Singapore's TauRx notes Alzheimer's candidate journal publication, but buzz eludes

Phase II results of the first clinical trial of a tau aggregation inhibitor (TAI) for Alzheimer's disease were published last month in the Journal of Alzheimer's Disease, with Singapore-based TauRx Pharmaceuticals saying it was an important milestone as it moves to report top line results from a Phase III study in 2016.

The Phase II work "provided the basis and rationale for subsequent Phase III clinical trials of a TAI in AD currently in progress" and showed "evidence of arrest of decline."

Claude Wischik

In a research field littered with failure, the release shows the determination of company founder Claude Wischik to insist that more than a decade working on a drug that would inhibit the aggregation of tau tangles in the brain will pay off in a way that major drug companies have missed repeatedly and spectacularly.

But despite little buzz from the key opinion leaders in the field, or indeed any suggestion that a blockbuster treatment is around the corner that could potentially dwarf the best-selling drug of all time, Lipitor, Wischik soldiers on.

He did it by raising more than S$300 million over that period from small investors mostly from Southeast Asia and medical backgrounds, but also from Singapore's Temasek and S$120 million from Malaysian casino and resort operator Genting Group.

Of course the stakes are high. A treatment for Alzheimer's disease to delay onset has not only been elusive, but even understanding disease progression and diagnosing it correctly remains a hurdle as demand for acute care is surging as many countries face a steady increase in aging populations.

Wischik said his focus is on the tangle pathology originally discovered by Alois Alzheimer, not on beta amyloid that firms such as Eli Lilly ($LLY) and Pfizer ($PFE) have explored aggressively. His research suggests one way to treat the symptoms is by dissolving paired helical filaments with pharmaceutically viable compounds acting as TAIs, to delay disease onset.

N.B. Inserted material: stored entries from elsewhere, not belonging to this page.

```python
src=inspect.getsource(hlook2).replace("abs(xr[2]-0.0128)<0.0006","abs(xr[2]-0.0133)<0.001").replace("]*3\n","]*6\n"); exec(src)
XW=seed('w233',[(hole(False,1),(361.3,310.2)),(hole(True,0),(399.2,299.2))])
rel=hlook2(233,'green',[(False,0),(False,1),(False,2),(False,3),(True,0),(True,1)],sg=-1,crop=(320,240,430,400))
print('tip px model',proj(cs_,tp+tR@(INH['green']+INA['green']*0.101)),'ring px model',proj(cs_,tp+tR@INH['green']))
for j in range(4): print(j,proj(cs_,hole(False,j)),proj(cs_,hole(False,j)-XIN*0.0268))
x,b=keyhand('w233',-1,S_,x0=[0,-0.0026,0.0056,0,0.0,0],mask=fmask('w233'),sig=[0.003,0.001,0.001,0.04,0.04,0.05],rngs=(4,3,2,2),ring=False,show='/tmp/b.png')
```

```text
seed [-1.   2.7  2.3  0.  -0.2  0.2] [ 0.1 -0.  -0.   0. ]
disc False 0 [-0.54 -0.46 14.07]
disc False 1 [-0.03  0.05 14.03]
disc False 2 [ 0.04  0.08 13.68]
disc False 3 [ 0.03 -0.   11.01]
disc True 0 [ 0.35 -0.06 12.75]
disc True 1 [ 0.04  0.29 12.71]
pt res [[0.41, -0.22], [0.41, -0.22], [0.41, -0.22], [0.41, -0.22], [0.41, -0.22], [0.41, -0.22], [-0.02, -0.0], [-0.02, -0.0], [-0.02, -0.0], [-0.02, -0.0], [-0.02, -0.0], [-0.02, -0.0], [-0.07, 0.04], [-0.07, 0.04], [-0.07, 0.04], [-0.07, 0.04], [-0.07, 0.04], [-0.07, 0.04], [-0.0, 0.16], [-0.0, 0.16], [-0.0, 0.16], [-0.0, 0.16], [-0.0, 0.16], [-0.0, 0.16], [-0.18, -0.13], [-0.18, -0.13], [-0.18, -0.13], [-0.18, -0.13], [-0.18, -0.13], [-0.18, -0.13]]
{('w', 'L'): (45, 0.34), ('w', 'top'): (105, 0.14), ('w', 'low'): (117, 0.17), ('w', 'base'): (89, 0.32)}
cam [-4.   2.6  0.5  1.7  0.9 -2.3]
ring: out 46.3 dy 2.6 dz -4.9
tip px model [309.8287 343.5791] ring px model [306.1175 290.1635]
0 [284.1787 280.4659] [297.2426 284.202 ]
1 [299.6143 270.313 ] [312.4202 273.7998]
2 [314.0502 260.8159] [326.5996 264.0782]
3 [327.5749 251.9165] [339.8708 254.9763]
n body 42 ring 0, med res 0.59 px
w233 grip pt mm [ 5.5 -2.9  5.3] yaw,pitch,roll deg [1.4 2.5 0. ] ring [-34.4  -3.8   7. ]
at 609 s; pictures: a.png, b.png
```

Indeed, he reported in 1996 that the chemical substance methylthioninium (MT), and commonly known as "methylene blue", used in medicine for the last 100 years, dissolves tangle filaments isolated from the human brain by selectively blocking a critical step in the process required to form the rogue filaments.

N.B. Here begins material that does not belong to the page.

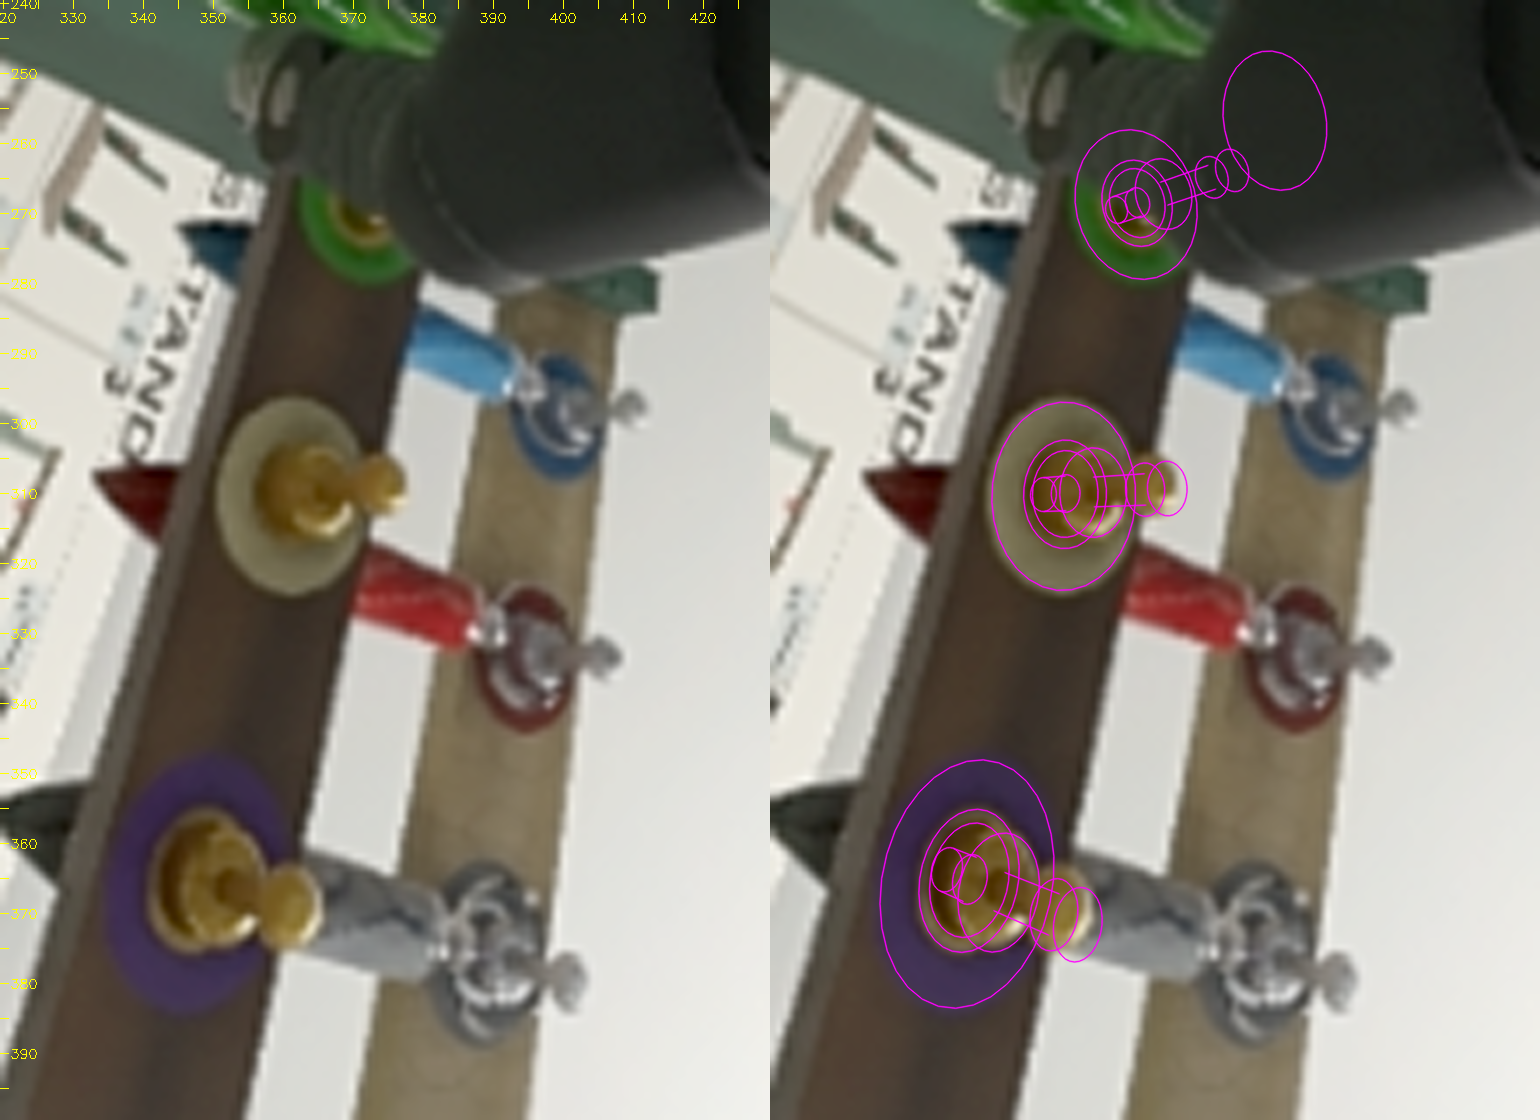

But there was a problem in the use of the drug in Phase II that the release says has been solved.

"TauRx scientists discovered that MTC suffers from dose-dependent impairment in absorption when taken with food. This is due to the fact that the oxidized MT+ form needs to be actively converted to the reduced LMT form in the gut before it can be absorbed as LMT. In other words, MTC is a pro-drug for LMT, and food interferes with the conversion and absorption process. Since MTC was given with food in the Phase II trial to maximize tolerability for patients, only 109 mg/day of the intended 228-mg dose was available for absorption. Therefore, the minimum effective dose of 138 mg/day identified in the trial was simply the highest available dose tested."

The company said a new version in Phase III, denoted LMTX for now, is better absorbed and tolerated than MTC.

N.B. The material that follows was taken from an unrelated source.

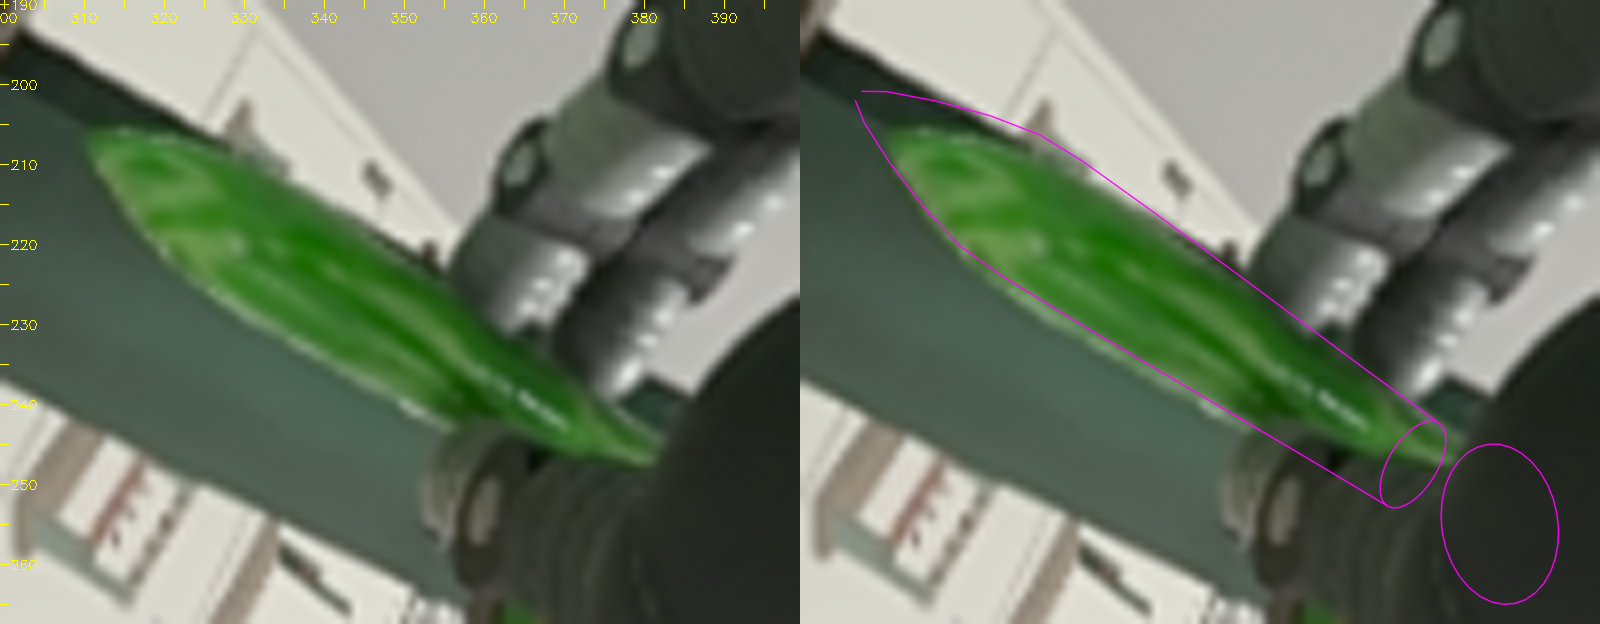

"This has enabled Phase III trials to test whether an even higher level of efficacy can be achieved without significant loss of tolerability and safety," the release said.

"These trials are now fully recruited and the first results are expected in the first half of 2016. If the Phase III clinical trials confirm a level of efficacy and safety similar to that seen in the Phase II trial reported in the Journal of Alzheimer's Disease, a treatment targeting the Tau aggregation pathology of AD could be on the market as early as 2017."